On Friday at 7am we got the bus to Chitwan National Park for a weekend of safariing. The bus ride was over 5 hours and not the most comfortable I’ve ever experienced but it was worth it to get to our destination. All 11 of us were collected from the bus stop in a normal sized jeep, which we just about managed to squeeze ourselves and our baggage into for the journey to the hotel.
The hotel consisted of small lodge rooms and was very jungley which was awesome. As soon as we checked in and had lunch we went for our first walk through the jungle to the government run elephant stables nearby. The military use elephants for patrolling the national park in order to prevent and exterminate poachers. I was reliably informed that they rarely bother trying to arrest poachers, they prefer to use more permanent measures, which I completely agree with.

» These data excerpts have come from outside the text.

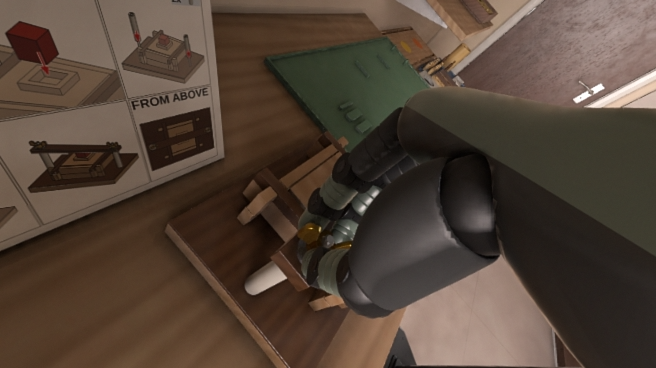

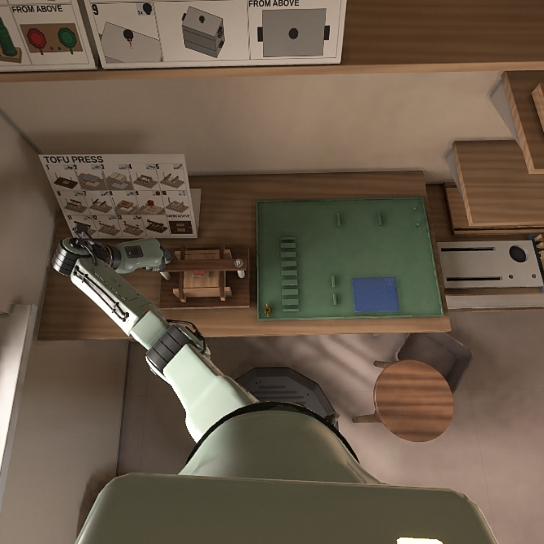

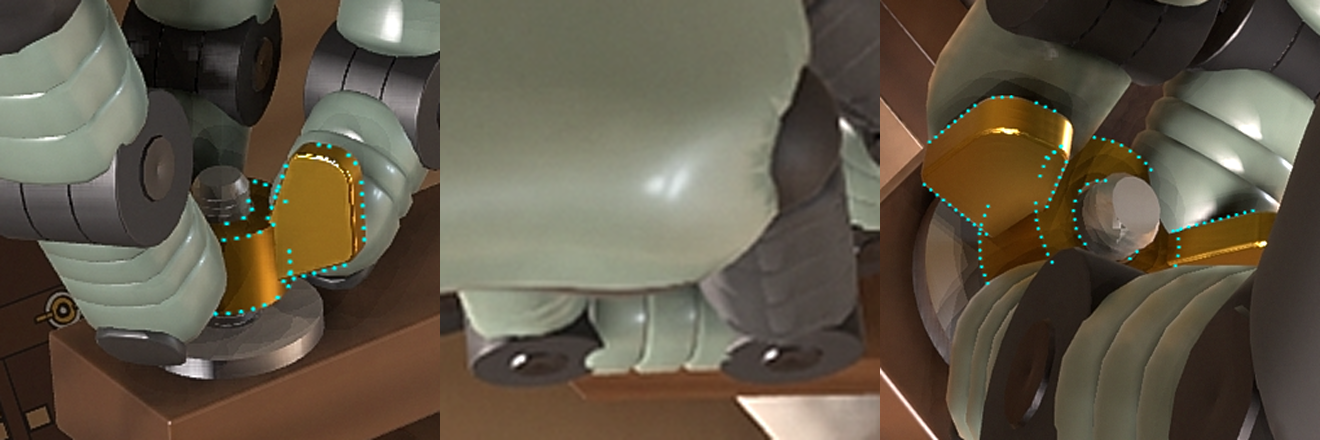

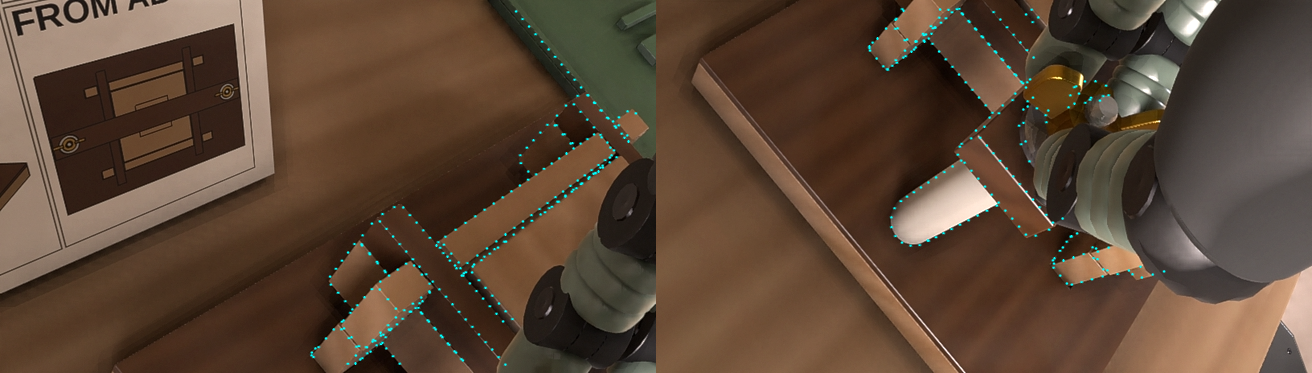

After seeing a bit of jungle and some elephants we went to the visitor centre to learn about the animals who inhabit the park, including the Bengal Tiger, Mugger Crocodiles, King Cobra, and the Sloth Bear. Our guide then took us to the riverbank to watch the sunset (and a passing croc or two) which was really nice.
The next day we set off for a jungle walk and canoe trip. There were 8 of us in the canoe I was in, plus the “driver” and our guide, and it was utterly fantastic being so close to the water and all the wildlife. We went quite far down the river, passing some crocs and birds, the whole time I had the theme from Jurassic Park in my head, as the scenery would have been perfect with a couple of pterosaurs flying overhead.
We then disembarked for our walk through the jungle. We saw plenty of rhesus monkeys, some Sambar deer, loads of birds, and some footprints belonging to a rhino, a sloth bear, and even a tiger, which was super awesome as apparently even a footprint is quite a rare sight.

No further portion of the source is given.